Saturday, March 3, 2007

Hillbilly Ingenuity


The following is a story told to me by a friend who also knows the Hillbilly... and hates the Hillbilly.
His story:
A hillbilly was attempting to erect a double-wide trailer on a piece of property. For a person of even limited intelligence, placing a double-wide trailer on a lot is a two- or three-day job; but, for this hillbilly it was a monumental task. The Egyptians did not toil so much on the pyramids as this hillbilly did on his shack.
For months, he lumbered around the site and scratched his bulbous, beard-encrusted head. Yet, still, the shack showed no progress. The trailer stood there limply on a mountain of dirt and tarp.
While most contractors would be concerned with water and electricity and perhaps a viable roadway to the home site, this hillbilly scoffed at such frivolities.
He had a pickup truck. (The hillbilly believes all problems can be solved with either duct tape or a pickup truck.)
He simply drove on a semi-level piece of ground and traveled across for what most civilized human beings would be a front lawn.
Of course, the rudimentary lessons of soil erosion was lost on this hillbilly. (He was probably fornicating with a sibling the day that lesson was discussed in school.) Eventually, the truck and rain reduced the "lane" and the yard into a mud bog.
The hillbilly was undeterred. He has a pickup truck.
As he drove across the yard, the rusted vehicle bucked like an angry bull. It roared from one mud divot to the next, and then, got stuck mere feet away from the back of the shack--where the hillbilly had plotted placement of the back porch (for more junk storage).
Suddenly, with a belch of blue smoke, the truck lurched from the hole and drifted right under the back door. The engine was blown.
The hillbilly stormed off, angry that the truck was broke, that his porch wouldn't be installed, and that the rain was washing away the soot and sweat he collected on his body over the months.
After a few hours my friend heard the noise of a large vehicle. Maybe a bulldozer. Or a tractor trailer.
To his surprise, it was a huge monster truck followed by a convoy of hillbilly vehicles. There were tattered SUVs, rusted jeeps, and a few muffler-deficient cars.
Now. If you ever see a hillbilly parade of old jalopies led by a monster truck, I want you just to sit back and enjoy the show. Because there will be a show.
One hillbilly jumped from his jalopy and climbed in the stricken truck.
Of course, my friend thought the vehicle was about to be towed.
But, there was no sign of a tow rope or chain.

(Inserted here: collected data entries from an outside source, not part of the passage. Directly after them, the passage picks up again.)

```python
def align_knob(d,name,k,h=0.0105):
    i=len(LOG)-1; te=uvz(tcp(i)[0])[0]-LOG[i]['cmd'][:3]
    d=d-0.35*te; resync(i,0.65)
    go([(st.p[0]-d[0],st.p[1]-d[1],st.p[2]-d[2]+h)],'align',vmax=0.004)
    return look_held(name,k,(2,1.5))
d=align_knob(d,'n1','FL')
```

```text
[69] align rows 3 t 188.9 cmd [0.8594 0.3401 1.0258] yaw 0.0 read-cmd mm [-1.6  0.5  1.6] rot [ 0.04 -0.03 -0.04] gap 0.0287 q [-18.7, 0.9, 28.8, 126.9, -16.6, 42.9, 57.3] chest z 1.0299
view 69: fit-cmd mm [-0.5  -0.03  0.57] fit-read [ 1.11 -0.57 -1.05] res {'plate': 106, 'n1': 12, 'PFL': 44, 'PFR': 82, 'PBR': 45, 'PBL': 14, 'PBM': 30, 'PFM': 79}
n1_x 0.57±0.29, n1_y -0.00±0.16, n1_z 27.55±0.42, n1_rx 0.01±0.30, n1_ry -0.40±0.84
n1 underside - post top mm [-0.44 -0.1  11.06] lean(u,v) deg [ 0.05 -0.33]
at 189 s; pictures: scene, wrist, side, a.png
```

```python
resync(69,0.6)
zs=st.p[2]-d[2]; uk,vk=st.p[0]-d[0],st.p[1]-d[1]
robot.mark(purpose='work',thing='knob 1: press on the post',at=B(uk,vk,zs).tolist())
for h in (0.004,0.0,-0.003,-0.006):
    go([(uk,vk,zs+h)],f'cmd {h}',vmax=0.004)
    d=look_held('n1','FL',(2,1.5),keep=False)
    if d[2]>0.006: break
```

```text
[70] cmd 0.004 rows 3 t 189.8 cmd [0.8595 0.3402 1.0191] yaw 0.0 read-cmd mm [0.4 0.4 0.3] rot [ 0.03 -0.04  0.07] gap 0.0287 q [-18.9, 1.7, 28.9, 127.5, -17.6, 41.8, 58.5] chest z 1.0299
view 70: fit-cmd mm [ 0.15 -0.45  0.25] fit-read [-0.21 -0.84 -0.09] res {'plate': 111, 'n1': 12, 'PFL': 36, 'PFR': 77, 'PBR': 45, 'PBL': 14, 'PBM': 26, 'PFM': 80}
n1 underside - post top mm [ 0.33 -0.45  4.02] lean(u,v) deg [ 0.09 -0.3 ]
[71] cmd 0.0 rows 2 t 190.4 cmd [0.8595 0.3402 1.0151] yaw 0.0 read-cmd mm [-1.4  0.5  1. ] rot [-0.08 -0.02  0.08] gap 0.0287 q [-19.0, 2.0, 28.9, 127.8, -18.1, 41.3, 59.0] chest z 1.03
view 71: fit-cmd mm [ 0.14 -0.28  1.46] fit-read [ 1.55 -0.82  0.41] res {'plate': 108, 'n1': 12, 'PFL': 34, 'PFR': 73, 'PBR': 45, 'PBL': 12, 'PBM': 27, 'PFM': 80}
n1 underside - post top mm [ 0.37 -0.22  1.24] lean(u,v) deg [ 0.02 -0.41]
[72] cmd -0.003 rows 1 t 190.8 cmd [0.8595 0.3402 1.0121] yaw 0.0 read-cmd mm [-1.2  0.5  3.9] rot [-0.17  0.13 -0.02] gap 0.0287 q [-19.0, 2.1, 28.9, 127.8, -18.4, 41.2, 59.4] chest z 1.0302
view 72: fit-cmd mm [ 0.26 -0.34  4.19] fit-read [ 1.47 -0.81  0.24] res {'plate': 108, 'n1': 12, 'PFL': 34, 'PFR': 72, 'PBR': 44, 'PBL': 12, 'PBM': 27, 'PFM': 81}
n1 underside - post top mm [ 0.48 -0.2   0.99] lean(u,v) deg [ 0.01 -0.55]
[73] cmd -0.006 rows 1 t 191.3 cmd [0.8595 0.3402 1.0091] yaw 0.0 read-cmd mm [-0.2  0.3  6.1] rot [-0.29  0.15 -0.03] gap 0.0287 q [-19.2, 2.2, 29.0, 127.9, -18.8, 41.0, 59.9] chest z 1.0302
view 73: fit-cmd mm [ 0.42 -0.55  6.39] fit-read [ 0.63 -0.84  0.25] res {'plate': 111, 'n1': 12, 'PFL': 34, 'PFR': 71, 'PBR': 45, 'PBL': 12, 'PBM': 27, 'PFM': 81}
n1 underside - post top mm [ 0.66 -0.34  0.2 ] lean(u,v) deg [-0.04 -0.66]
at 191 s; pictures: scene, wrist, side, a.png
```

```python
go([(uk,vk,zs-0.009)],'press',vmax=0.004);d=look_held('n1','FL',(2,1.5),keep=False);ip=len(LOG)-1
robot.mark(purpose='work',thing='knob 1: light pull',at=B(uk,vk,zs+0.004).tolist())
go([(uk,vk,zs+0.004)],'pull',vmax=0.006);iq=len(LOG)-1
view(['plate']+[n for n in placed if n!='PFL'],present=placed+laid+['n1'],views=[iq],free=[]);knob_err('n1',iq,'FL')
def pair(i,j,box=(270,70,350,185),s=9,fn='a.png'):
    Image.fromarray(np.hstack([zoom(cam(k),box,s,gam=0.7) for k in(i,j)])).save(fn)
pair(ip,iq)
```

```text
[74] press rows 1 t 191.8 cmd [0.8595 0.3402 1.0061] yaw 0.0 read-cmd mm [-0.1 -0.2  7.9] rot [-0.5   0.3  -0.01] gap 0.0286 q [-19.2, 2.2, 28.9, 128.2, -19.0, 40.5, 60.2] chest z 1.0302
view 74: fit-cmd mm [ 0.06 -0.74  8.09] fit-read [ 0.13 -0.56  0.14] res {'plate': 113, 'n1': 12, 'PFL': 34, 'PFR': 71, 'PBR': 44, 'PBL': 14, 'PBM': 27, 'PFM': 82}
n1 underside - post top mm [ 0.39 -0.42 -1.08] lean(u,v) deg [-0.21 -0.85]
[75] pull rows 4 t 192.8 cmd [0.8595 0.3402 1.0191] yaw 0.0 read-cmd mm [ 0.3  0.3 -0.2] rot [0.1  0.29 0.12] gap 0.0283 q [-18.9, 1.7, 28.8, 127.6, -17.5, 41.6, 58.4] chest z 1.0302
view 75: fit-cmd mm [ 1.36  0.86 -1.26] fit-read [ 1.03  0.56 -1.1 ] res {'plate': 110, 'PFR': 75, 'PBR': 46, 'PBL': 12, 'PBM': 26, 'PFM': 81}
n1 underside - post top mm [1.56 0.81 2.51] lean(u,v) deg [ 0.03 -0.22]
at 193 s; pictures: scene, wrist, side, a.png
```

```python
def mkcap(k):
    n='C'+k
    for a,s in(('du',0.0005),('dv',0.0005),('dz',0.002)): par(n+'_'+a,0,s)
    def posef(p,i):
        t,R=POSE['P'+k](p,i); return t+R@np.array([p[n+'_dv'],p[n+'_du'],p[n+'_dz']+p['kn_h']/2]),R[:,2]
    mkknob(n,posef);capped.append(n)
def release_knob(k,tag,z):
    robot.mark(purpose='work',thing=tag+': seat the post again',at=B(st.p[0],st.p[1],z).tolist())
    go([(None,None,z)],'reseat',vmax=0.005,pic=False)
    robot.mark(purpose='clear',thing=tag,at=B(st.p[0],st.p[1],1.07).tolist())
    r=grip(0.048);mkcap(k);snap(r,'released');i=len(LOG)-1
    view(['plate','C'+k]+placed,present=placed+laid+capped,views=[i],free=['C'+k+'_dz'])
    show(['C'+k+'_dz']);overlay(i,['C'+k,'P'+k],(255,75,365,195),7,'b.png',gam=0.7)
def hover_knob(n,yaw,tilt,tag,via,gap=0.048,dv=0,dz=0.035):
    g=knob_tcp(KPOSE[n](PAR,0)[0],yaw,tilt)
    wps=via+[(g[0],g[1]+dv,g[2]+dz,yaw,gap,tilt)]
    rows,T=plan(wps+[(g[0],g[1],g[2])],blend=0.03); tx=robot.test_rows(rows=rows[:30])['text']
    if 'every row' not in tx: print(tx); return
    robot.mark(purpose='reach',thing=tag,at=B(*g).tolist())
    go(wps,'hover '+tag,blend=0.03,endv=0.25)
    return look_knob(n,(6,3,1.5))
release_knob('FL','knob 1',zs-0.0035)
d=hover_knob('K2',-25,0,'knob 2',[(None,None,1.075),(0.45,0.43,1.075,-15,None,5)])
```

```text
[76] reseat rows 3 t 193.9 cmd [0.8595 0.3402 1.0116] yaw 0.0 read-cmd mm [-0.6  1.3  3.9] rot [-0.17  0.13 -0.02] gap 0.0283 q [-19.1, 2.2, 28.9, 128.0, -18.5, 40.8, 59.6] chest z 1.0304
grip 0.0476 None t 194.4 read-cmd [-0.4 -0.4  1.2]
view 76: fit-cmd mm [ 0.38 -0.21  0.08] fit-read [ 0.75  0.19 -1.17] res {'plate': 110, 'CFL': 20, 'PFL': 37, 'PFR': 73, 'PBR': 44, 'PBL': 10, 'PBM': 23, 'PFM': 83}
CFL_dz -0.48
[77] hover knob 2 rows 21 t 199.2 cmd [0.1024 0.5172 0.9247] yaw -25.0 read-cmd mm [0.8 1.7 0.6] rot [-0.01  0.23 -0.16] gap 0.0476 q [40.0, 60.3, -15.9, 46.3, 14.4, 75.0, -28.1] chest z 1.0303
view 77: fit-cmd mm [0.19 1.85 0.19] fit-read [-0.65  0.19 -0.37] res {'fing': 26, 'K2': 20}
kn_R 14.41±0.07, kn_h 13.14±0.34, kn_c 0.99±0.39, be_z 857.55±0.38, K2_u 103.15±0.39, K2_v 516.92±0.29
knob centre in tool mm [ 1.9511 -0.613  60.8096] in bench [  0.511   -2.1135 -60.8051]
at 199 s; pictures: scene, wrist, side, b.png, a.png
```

Instead, with a burst of angry acceleration, the monster truck surged into the broken down vehicle and with an immense "bang!" sent the truck hurtling across the back yard. Then, the monster truck hit him again! And again!
You could see the neck of the driver snap with each smack.
One last smack and the truck rolled dumbly into the front yard.
The hillbillies gathered around the truck and watched as the driver climbed out of the truck, rubbing his soar neck.
They smiled, admiring their hillbilly ingenuity.